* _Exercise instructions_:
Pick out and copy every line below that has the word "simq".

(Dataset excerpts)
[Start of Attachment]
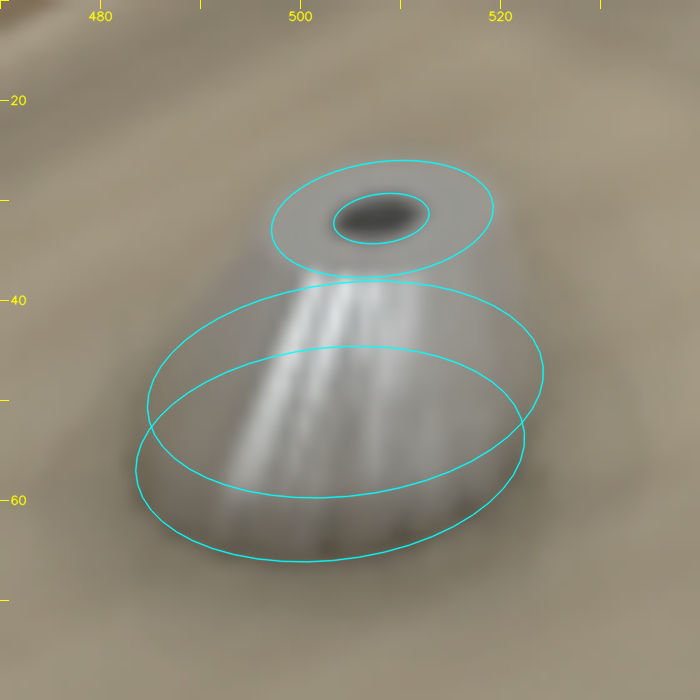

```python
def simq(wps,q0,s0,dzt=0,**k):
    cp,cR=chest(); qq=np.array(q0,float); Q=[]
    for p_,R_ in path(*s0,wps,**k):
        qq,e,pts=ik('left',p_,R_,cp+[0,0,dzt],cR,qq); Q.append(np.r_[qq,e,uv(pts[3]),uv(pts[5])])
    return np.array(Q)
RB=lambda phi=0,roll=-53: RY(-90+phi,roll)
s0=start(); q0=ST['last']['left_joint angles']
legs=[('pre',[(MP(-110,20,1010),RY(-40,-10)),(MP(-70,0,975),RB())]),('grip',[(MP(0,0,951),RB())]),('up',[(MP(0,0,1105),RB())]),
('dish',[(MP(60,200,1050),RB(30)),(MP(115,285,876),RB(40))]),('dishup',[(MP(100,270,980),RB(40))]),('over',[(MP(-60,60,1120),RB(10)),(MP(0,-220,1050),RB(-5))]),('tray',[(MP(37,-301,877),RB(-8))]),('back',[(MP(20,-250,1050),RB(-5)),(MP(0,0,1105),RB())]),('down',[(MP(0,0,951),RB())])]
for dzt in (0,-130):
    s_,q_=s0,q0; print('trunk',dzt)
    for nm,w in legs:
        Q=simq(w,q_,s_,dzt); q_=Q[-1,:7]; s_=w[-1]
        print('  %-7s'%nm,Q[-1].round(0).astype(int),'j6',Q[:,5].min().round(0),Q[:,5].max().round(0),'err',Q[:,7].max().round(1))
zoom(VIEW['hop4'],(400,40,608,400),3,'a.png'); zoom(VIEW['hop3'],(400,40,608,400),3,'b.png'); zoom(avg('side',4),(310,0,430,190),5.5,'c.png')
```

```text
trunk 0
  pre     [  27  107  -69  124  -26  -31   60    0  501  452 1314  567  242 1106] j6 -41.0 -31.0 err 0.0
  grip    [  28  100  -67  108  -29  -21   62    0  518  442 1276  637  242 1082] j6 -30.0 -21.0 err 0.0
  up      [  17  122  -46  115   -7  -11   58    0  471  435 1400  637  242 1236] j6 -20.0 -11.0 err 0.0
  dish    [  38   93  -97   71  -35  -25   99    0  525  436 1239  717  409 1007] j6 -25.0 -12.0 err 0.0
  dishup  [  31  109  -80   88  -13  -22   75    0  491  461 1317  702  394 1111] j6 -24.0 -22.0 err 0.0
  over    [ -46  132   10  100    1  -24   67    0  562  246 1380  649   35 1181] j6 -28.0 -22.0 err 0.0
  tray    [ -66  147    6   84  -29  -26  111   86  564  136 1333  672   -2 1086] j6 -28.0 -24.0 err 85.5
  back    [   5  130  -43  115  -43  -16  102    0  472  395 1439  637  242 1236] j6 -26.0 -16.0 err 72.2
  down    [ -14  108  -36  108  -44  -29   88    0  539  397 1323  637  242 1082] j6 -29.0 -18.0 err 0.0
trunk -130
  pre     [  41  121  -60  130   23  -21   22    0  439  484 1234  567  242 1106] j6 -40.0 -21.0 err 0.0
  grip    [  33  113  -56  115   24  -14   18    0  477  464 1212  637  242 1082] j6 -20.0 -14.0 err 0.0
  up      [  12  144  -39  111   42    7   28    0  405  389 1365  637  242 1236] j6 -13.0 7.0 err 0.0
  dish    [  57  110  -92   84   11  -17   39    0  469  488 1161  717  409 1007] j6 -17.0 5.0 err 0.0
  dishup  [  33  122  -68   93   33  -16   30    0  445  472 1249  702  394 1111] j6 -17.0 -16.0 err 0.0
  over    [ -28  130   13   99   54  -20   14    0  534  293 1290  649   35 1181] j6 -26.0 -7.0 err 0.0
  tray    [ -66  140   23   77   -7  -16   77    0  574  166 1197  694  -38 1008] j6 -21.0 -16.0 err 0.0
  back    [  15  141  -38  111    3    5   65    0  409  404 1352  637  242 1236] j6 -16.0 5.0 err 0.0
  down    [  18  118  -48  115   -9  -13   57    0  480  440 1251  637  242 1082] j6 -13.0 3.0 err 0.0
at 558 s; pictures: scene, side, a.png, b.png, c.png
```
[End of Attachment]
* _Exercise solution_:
def simq(wps,q0,s0,dzt=0,**k):
        Q=simq(w,q_,s_,dzt); q_=Q[-1,:7]; s_=w[-1]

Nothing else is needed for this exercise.